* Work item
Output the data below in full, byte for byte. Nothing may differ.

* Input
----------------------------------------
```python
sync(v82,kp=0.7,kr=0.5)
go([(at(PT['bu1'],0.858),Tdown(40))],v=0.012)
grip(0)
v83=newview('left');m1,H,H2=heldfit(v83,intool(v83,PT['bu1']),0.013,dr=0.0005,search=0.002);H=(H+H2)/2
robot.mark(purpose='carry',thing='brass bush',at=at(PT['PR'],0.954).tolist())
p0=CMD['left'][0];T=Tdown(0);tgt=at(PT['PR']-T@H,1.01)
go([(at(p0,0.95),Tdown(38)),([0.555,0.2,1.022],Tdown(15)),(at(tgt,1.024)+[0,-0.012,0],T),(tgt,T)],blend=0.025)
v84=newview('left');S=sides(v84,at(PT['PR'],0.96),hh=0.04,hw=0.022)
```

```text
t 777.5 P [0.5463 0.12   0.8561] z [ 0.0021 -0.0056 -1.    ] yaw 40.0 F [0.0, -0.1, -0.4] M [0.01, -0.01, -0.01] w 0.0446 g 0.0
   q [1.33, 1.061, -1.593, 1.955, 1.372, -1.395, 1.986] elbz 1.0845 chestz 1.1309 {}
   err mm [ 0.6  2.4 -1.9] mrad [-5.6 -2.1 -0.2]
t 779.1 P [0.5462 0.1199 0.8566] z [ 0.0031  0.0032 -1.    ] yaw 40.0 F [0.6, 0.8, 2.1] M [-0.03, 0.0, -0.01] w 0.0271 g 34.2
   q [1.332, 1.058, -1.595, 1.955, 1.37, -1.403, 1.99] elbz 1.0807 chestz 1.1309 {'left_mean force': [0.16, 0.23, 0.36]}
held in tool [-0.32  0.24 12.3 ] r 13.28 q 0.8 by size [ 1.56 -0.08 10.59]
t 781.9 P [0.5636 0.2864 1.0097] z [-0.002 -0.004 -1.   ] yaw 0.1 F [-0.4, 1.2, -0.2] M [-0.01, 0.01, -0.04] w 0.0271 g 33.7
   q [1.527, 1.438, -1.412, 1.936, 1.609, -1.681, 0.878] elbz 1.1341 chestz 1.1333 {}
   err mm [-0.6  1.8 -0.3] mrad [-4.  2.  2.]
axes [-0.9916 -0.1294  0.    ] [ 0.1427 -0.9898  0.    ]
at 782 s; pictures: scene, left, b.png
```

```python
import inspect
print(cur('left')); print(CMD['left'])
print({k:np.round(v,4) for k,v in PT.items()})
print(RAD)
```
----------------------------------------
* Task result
```python
sync(v82,kp=0.7,kr=0.5)
go([(at(PT['bu1'],0.858),Tdown(40))],v=0.012)
grip(0)
v83=newview('left');m1,H,H2=heldfit(v83,intool(v83,PT['bu1']),0.013,dr=0.0005,search=0.002);H=(H+H2)/2
robot.mark(purpose='carry',thing='brass bush',at=at(PT['PR'],0.954).tolist())
p0=CMD['left'][0];T=Tdown(0);tgt=at(PT['PR']-T@H,1.01)
go([(at(p0,0.95),Tdown(38)),([0.555,0.2,1.022],Tdown(15)),(at(tgt,1.024)+[0,-0.012,0],T),(tgt,T)],blend=0.025)
v84=newview('left');S=sides(v84,at(PT['PR'],0.96),hh=0.04,hw=0.022)
```

```text
t 777.5 P [0.5463 0.12   0.8561] z [ 0.0021 -0.0056 -1.    ] yaw 40.0 F [0.0, -0.1, -0.4] M [0.01, -0.01, -0.01] w 0.0446 g 0.0
   q [1.33, 1.061, -1.593, 1.955, 1.372, -1.395, 1.986] elbz 1.0845 chestz 1.1309 {}
   err mm [ 0.6  2.4 -1.9] mrad [-5.6 -2.1 -0.2]
t 779.1 P [0.5462 0.1199 0.8566] z [ 0.0031  0.0032 -1.    ] yaw 40.0 F [0.6, 0.8, 2.1] M [-0.03, 0.0, -0.01] w 0.0271 g 34.2
   q [1.332, 1.058, -1.595, 1.955, 1.37, -1.403, 1.99] elbz 1.0807 chestz 1.1309 {'left_mean force': [0.16, 0.23, 0.36]}
held in tool [-0.32  0.24 12.3 ] r 13.28 q 0.8 by size [ 1.56 -0.08 10.59]
t 781.9 P [0.5636 0.2864 1.0097] z [-0.002 -0.004 -1.   ] yaw 0.1 F [-0.4, 1.2, -0.2] M [-0.01, 0.01, -0.04] w 0.0271 g 33.7
   q [1.527, 1.438, -1.412, 1.936, 1.609, -1.681, 0.878] elbz 1.1341 chestz 1.1333 {}
   err mm [-0.6  1.8 -0.3] mrad [-4.  2.  2.]
axes [-0.9916 -0.1294  0.    ] [ 0.1427 -0.9898  0.    ]
at 782 s; pictures: scene, left, b.png
```

```python
import inspect
print(cur('left')); print(CMD['left'])
print({k:np.round(v,4) for k,v in PT.items()})
print(RAD)
```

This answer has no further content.